Нет, конечно, и слух у него наверняка был изумительный, и все он мог отработать. Он не мог измениться эмоционально. Звук – не только результат взаимодействия слуха и осязания, через звук идет эмоция. Гилельс эмоционально был очень «теплым» пианистом, а эмоции Рихтера, тоже невероятно сильные, имели совершенно другую направленность и структуру. Он не растворялся в эмоциях исполняемой музыки, а вовлекал слушателей в какой-то эмоциональный вихрь, иногда «холодноватый», что признавал даже Нейгауз.

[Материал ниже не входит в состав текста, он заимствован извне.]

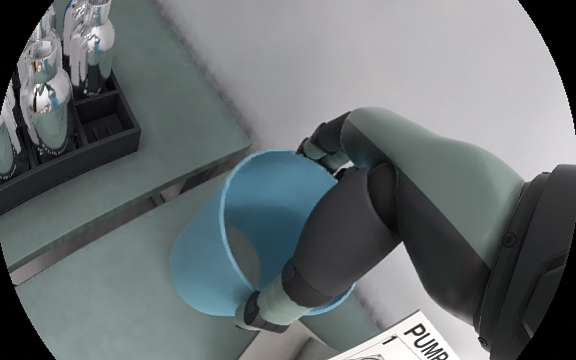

В статье «К чему я стремился как музыкант-педагог» Г.Г. Нейгауз писал: «Иногда, правда, очень редко, у Рихтера мне не хватает “человечности”; однажды я ощутил это в Аппассионате, в Сонате B-dur Шуберта, несмотря на всю духовную высоту исполнения… Ein esoterisches Erklingen (по‑русски – сокровенное, предназначенное только для посвященных звучание, нечто очень недоступное, чуть ли не расхолаживающее неискушенного слушателя), почти равнодушие к человеческим делам и слабостям, холод многострадальной души, а не бесчувствие тупицы, – холод, который (в царстве мысли) выражен в двух почти равноправных суждениях: «Tout comprendre c’est tout pardoner» [Все понять – значит все простить] и «Tout comprendre c’est tout mépriser» [Все понять – значит всем пренебречь]. Потому, мне кажется, игра Рихтера иногда “замораживает” слушателя. Но очень редко!»78.

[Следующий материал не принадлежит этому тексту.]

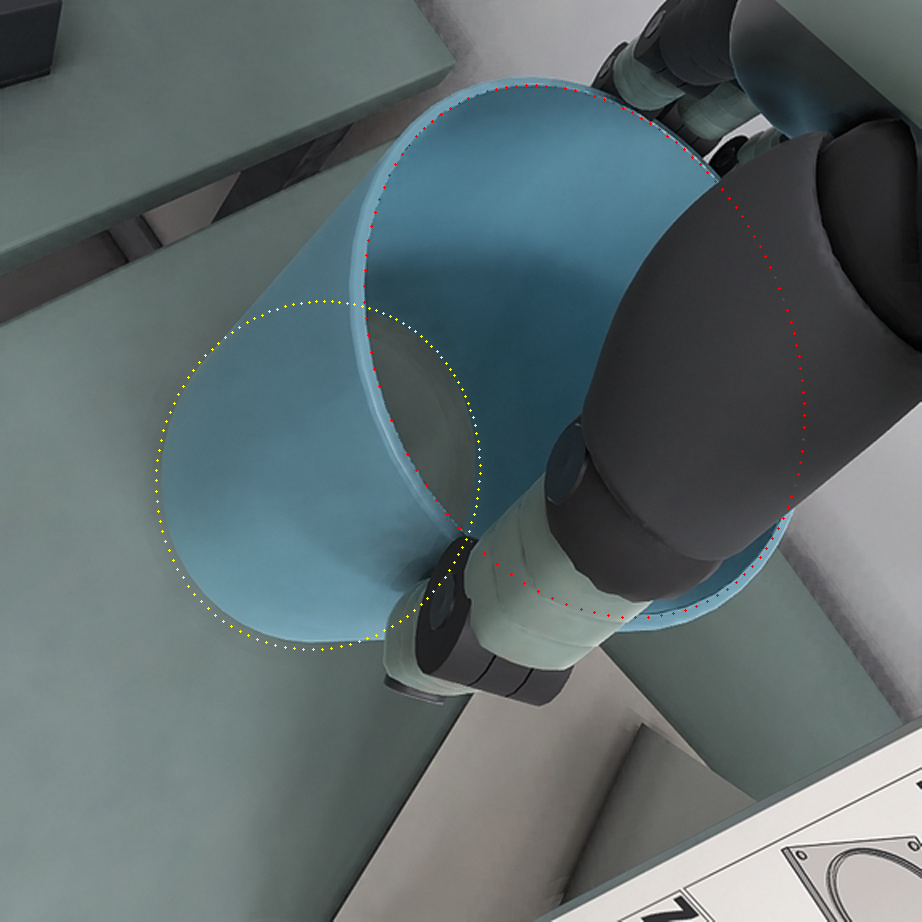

Секрет его эмоционального воздействия, по-видимому, состоял в коммуникации, в подключении эмоций слушателей к своим. Сейчас об этом чуть-чуть начали писать, что-то искать. К примеру, А.С. Церетели полагает, что Рихтер был не столько интерпретатором, сколько коммуникатором79 (сам термин «коммуникатор фортепиано» применительно к Рихтеру принадлежит Г. Гульду)80. О подобном пишет и В. Афанасьев: «У Рихтера энергетика была сродни энергетике физической, волновой. Он создавал, как физики говорят, электромагнитное поле. Рихтера очень часто нужно было воспринимать телом, скажем так»81.
Но вообще-то на эту интереснейшую тему – секрет эмоционального воздействия Рихтера – написано очень мало, почти ничего. Опять обкрадывается уже Рихтер (и, разумеется, слушатели): одни восторги вместо серьезного изучения.
Разные эмоции находили выражение в разном звуке, и у Гилельса он явно выигрывает. Поскольку эмоции, повторим, категория содержательная, то и звук должен входить не только в понятие мастерства, но и в понятие «сути» музыки. Это совершенно ясно, как и то, что Гилельс и в этом отношении – один из величайших из когда-либо творивших музыкантов.
Однако вместо этого мы сплошь и рядом читаем, что Гилельс – прежде всего «пианист», а Рихтер – музыкант. (Вспомним хотя бы, опять-таки, Нейгауза, подытожившего спор, в котором собеседник с восторгом отзывался о Гилельсе, словами: «А музыкант все-таки Рихтер»)82. Это тоже повторялось и повторяется многократно: признавая неоспоримые достоинства Гилельса и даже не возражая (что тут возразить – все слышно), намекают, что это все – «земное», простое, а вот у Рихтера… И снова: Гилельс – пианист, Рихтер – музыкант. Как будто пианист не музыкант!
Нет, слово «пианист» здесь только лукаво прикрывает все то же: «чистый виртуоз», «технарь». Если попробовать поймать на этом, возмутиться, в ответ сразу: «Как же, не просто виртуоз Гилельс, а “пианист”, у него, понимаете ли, потрясающий пианизм. Даже… даже лучше, чем у Рихтера!», – решаются произнести апологеты Рихтера. Что же в этом случае понимается под словом «пианизм»?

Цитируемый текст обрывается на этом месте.